The average mortgage balance for each generation makes sense when you think about what’s likely to be happening in the lives of different groups right now.

Members of Gen Z are just entering the workforce and are facing a very expensive housing market. Basic starter homes may be all they can afford, so their mortgage payments are correspondingly small.

Meanwhile, millennials and Gen X homeowners could be on their second or third house at this point in their lives. Parents from these generations probably still have children living at home, so they need more space compared to young people who don’t have kids or older folks whose children are out on their own.

The older generations have had more time to pay off their mortgages or have even already downsized. In either circumstance, their mortgage balances would be smaller than the typical homeowner in their 30s or 40s.

While millennials and Gen X face the biggest mortgage bills, they’re also lucky enough to have the lowest mortgage rates.

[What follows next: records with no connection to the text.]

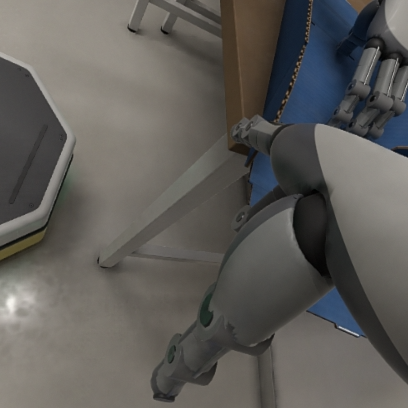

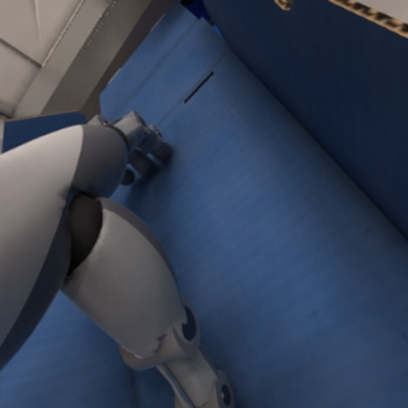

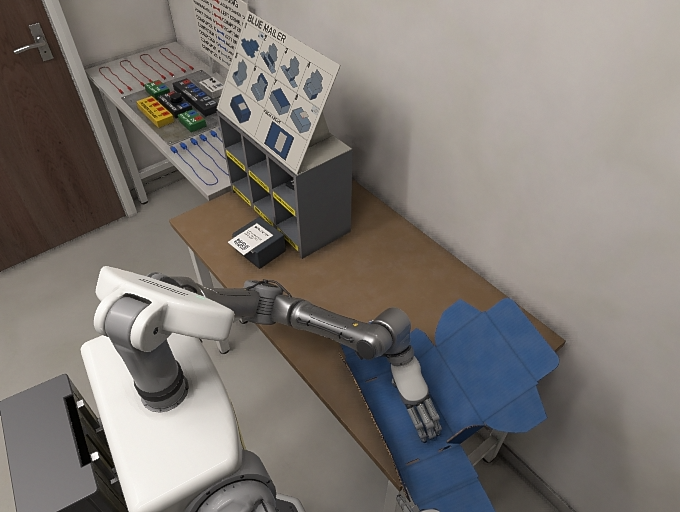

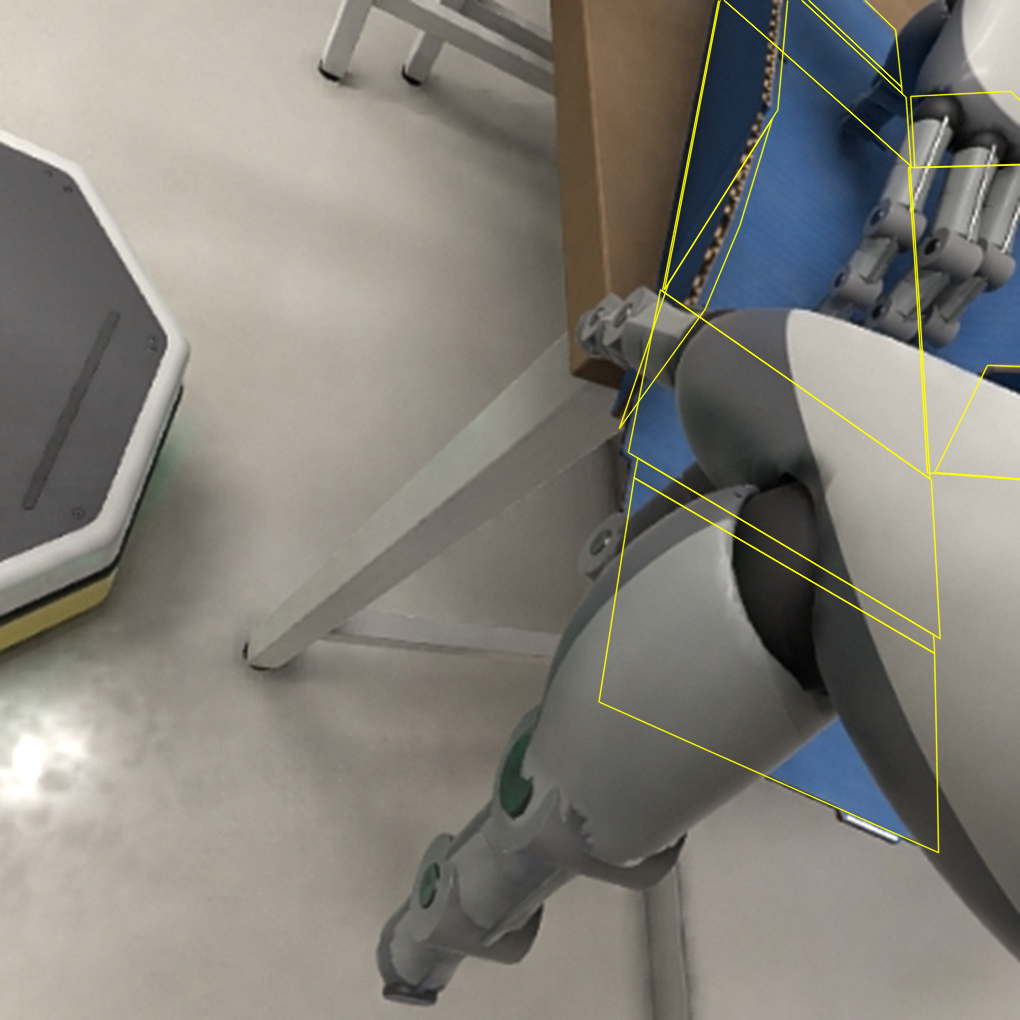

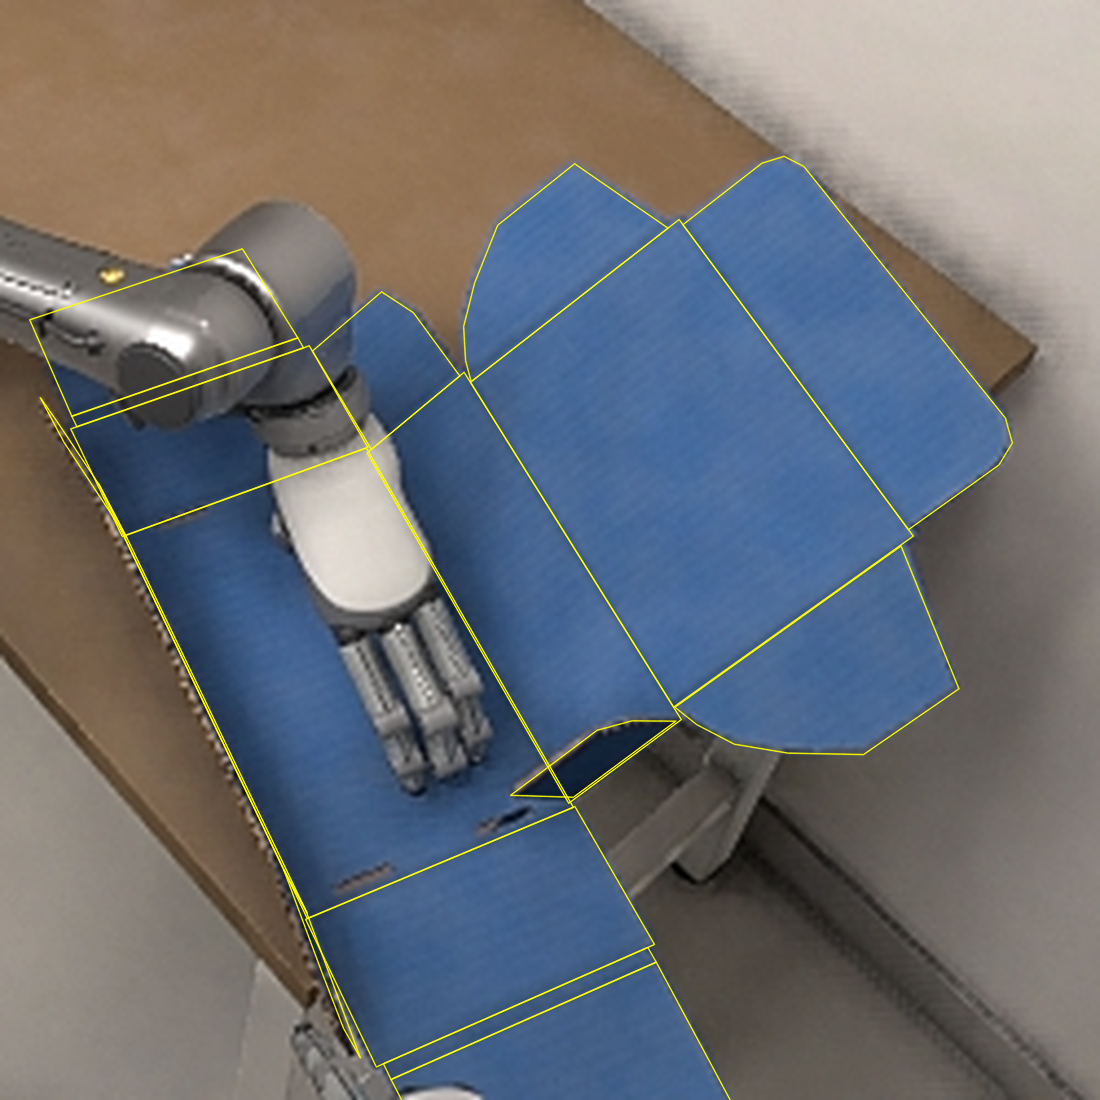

According to a Freddie Mac report, the average mortgage interest rate at origination for millennial and Gen X homeowners is 4.0%, compared to 4.1% for boomers, 4.3% for the silent generation and 4.9% for Gen Z. The differences are largely a matter of timing: Members of Gen Z have been unfortunate to reach their prime homebuying ages over the past few years, when mortgage rates have spiked.

By contrast, “millennials entered the market when the rates were low, with 37% of all millennial borrowers’ purchases occurring in 2020 and 2021," the Freddie Mac report explains. “While 25% of all Gen Xers’ purchases were in 2020 and 2021, Gen Xers who already were homeowners took advantage of low rates and refinanced during the low-rate period.”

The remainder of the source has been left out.